Márcia Batista Ramos
Hace dos semanas que el álamo empezó a derramar sus hojas anunciando la llegada del otoño que, oficialmente, empezará en dos días. Esta mañana me quedé mirando por el vidrio de la ventana de la cocina las hojas amarillentas que corrían por el patio arrastradas por el viento. Sentí que alguien me observaba también, levanté la mirada y vi que un par de ojos me espiaban más allá del álamo, antes del muro.
Aun temiendo perderlos de vista, me alejé de la ventana y salí por la puerta hacia el patio bañado por la luz de marzo, en busca del par de ojos que me observaban más allá del álamo, antes del muro.
Al acercarme sentí un escalofrío y por un instante, no se explicar, ya no los vi, simplemente no estaban ahí mirándome. Entonces, retrocedí sobre mis pasos y los busque con la mirada, porque yo los había visto un momento antes, más allá del álamo, antes del muro. Yo sabía que estaban ahí, como las estrellas que siguen brillando en plena luz del día o como esos cariños que permanecen a pesar de los años de silencio, yo los vi cuando estuve mirando por el vidrio de la ventana de la cocina… Por eso, sabía que era cuestión de recular, mantener la calma y esperar un instante para volver a verlos mirándome a los ojos.
Desanduve y paré en el patio, busqué aquellos ojos que me observaban cuando estuve en la cocina y así, no tan de cerca, los volví a ver sin necesidad de buscarlos, tan extraño rencontrarlos, como las despedidas unilaterales en los funerales porque parecía que me miraban sin verme, ya no me observaban, parecían cansados, sin brillo, como las operarias a la salida de las fábricas en las tardes grises.
Aquellos ojos perdidos, antes del muro y más allá del álamo, me inspiraban cierta ternura, como al ver la imagen del soldado que regresa a casa y abraza al hijo que dejó en el vientre y ahora lo mira con sorpresa.

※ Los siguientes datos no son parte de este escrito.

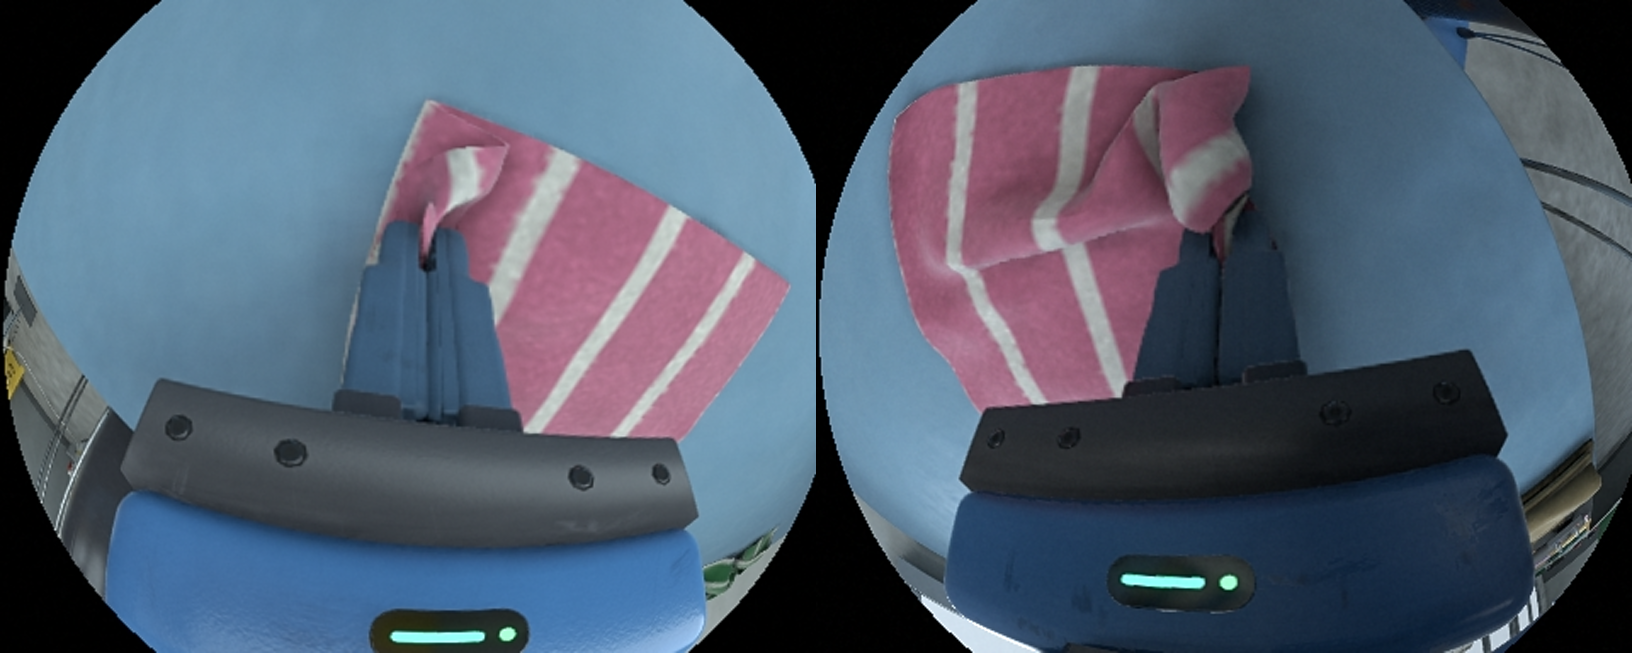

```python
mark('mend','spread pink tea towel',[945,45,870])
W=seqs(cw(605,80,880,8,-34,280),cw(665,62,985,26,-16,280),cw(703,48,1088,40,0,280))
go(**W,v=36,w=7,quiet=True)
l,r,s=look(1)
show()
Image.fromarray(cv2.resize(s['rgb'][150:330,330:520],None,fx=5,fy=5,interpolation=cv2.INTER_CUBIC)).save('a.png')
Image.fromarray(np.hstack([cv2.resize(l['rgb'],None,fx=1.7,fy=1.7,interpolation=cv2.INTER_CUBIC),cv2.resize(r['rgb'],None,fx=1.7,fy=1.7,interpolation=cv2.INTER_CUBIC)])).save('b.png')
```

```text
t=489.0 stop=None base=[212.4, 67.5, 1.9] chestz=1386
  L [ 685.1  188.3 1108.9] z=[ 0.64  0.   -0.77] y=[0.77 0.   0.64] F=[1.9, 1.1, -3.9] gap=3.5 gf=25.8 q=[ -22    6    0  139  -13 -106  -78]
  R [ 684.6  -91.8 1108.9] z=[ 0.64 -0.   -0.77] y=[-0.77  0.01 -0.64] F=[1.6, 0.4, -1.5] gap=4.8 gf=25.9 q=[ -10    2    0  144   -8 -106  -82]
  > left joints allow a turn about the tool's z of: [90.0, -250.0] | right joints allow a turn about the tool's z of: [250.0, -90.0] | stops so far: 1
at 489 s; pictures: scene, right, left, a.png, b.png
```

Pensé en hablarles y regurgité esas ausencias que traigo conmigo, ésas que las palabras no traducen en ningún idioma que hablo. Volví a tragarlas, con ansias de hundirlas en lo más profundo, y, casi hablo de mi exilio voluntario, pero no había derecho a hacerlo, porque soy libre de regresar, lo mío no es destierro…

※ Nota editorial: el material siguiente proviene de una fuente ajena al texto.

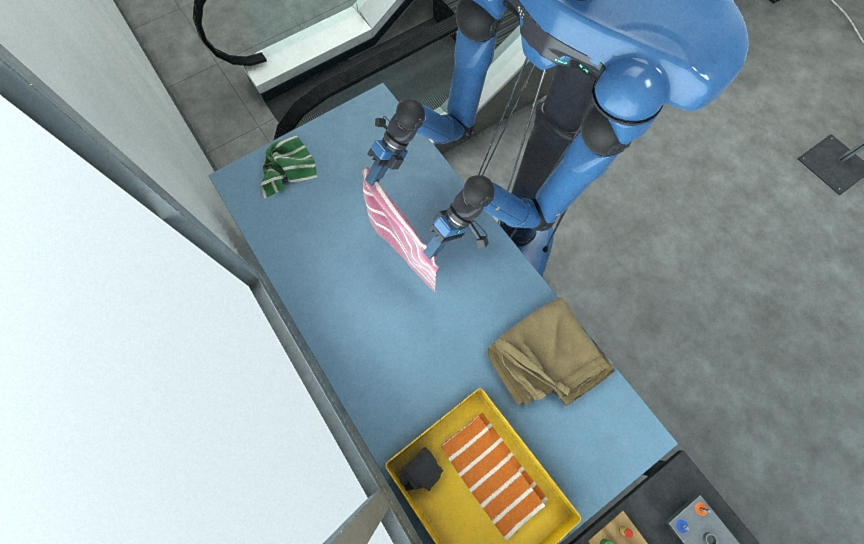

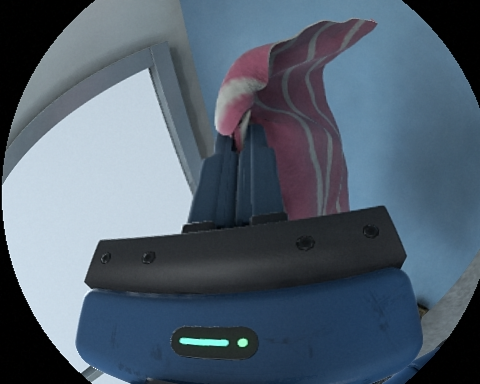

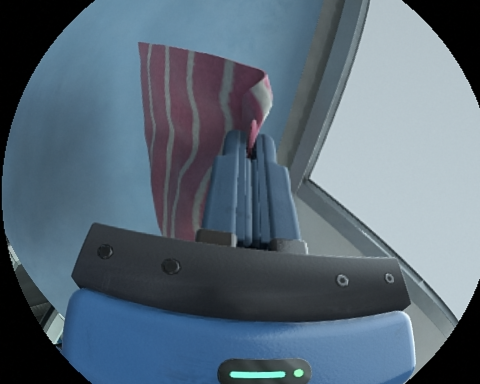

Quise hablar de todo lo que he vivido y que se ha derrumbado, pero, inmediatamente pensé, mejor sería hablar de lo que he soñado… Las palabras no salían como si algo sobrenatural me hubiese tocado. Entonces, miré fijamente para aquellos ojos cansados que a veces me observaban, a veces su vista se perdía, pero que estaban más allá del álamo, antes del muro, medio arrinconados.

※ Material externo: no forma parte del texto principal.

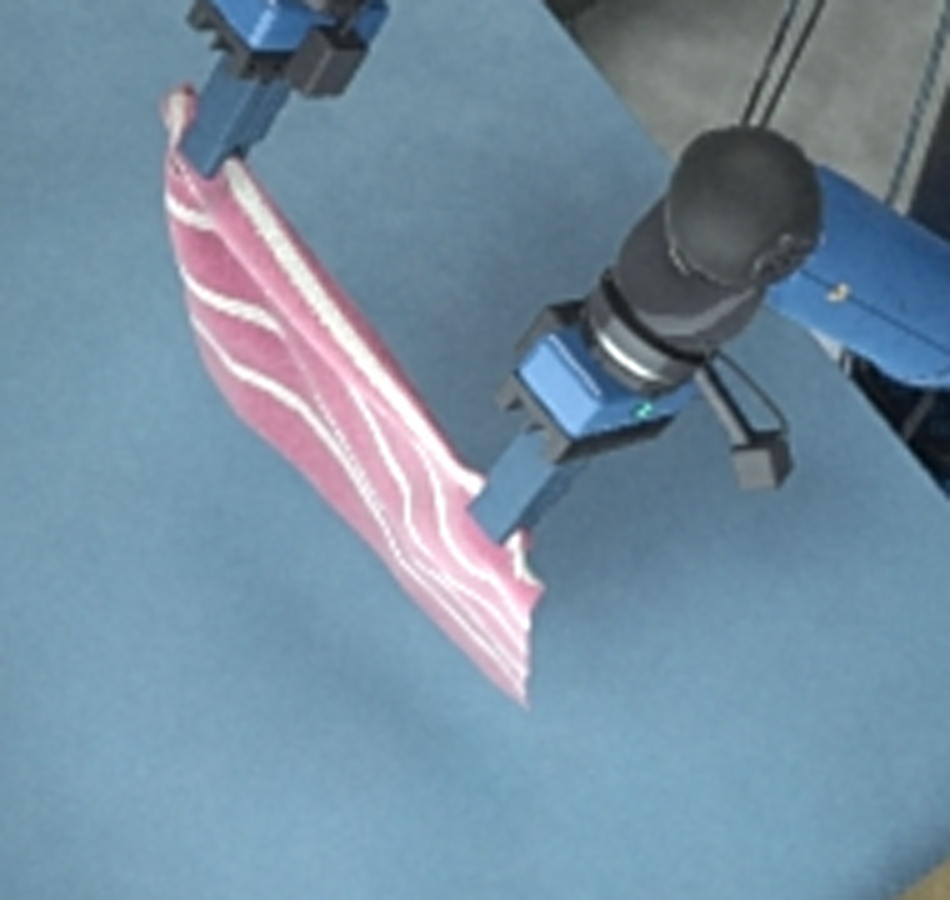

Tomé aire y de un sólo soplido le dije, no sé cuándo llegaste, cómo entraste y desde cuándo estás ahí. No tengo idea si te hace frio, por el vientecito que pasea las hojas por horas enteras o si tienes sed.
Además, le dije, ahora mismo titubeo, no sé si debo invitarte a entrar, acercarme a ti o seguir a la distancia. Es que, de verdad, no sé al detalle, cómo sufren los estropeados, porque a mí, me rompieron de otra manera, trataron de derrumbarme cuando estaba por acostarme y cuando quisieron apedrearme, reuní ávidamente todas las piedras para tratar de hacer un castillo…
Sin alarde, me respondió que, es mejor mantener la distancia de todos aquellos que andan carcomidos por la vida, especialmente, si te observan más allá del álamo, antes del muro.